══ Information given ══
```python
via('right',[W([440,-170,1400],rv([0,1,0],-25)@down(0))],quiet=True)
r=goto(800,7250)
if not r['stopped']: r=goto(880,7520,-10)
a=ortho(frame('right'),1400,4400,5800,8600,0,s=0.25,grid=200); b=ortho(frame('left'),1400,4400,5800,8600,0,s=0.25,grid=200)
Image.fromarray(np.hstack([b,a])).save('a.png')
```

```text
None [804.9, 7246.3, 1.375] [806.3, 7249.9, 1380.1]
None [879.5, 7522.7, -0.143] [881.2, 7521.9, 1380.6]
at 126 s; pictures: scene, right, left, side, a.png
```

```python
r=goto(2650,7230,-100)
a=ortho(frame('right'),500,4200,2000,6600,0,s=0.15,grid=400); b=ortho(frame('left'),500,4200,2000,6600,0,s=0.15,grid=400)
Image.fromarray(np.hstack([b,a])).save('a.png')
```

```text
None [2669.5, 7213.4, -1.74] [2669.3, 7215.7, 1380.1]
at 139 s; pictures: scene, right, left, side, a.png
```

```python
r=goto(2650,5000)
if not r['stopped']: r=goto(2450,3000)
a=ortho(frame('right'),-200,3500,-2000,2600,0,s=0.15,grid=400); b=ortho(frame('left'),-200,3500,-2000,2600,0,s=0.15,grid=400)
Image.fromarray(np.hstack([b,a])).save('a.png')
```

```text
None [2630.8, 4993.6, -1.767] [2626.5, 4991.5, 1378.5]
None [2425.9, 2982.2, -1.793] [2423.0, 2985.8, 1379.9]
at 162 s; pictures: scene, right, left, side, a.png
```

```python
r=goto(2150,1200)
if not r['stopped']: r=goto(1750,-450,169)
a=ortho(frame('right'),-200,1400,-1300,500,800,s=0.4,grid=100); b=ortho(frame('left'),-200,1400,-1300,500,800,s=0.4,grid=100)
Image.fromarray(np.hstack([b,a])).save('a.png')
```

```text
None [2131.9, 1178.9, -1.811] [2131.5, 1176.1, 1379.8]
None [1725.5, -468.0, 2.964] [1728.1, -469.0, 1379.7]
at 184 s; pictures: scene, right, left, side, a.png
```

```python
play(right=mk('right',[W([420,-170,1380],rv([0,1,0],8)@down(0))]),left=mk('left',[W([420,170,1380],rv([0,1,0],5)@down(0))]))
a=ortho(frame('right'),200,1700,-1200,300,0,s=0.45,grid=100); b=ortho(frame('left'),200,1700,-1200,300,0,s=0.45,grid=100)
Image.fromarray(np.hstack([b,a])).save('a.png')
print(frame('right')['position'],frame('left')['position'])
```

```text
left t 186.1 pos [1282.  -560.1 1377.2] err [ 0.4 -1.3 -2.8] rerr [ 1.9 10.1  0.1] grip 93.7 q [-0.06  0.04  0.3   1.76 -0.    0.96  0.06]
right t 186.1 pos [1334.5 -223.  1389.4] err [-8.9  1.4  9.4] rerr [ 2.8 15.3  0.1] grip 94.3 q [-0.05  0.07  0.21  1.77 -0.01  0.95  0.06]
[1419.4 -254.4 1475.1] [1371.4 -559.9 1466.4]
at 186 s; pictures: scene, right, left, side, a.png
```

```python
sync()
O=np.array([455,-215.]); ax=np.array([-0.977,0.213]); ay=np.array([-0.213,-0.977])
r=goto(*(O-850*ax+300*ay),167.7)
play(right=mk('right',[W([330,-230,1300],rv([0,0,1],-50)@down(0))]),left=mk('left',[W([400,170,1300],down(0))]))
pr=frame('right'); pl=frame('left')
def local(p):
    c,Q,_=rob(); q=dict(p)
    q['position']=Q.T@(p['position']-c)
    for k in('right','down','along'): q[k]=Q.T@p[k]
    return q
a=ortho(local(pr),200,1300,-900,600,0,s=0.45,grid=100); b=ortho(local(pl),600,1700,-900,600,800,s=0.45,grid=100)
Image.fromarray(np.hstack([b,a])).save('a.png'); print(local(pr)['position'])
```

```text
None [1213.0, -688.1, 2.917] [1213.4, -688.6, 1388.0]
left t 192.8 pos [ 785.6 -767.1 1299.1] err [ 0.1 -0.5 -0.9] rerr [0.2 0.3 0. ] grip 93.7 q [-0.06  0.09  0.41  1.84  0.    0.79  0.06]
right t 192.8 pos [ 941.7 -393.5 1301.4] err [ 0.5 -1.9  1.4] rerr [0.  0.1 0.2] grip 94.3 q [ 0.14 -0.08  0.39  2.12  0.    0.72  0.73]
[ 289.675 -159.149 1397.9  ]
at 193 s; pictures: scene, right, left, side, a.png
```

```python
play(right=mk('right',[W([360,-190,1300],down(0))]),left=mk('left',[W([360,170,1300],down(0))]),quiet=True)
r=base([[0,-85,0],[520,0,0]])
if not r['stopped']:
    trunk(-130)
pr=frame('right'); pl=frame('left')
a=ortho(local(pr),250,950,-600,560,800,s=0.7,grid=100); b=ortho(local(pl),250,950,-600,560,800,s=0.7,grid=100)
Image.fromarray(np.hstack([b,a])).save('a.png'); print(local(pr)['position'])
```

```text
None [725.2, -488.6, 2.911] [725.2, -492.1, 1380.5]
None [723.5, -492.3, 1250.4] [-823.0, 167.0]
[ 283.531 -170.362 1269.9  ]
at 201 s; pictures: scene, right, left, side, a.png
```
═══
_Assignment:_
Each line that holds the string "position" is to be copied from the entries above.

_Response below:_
print(frame('right')['position'],frame('left')['position'])
    q['position']=Q.T@(p['position']-c)
Image.fromarray(np.hstack([b,a])).save('a.png'); print(local(pr)['position'])
Image.fromarray(np.hstack([b,a])).save('a.png'); print(local(pr)['position'])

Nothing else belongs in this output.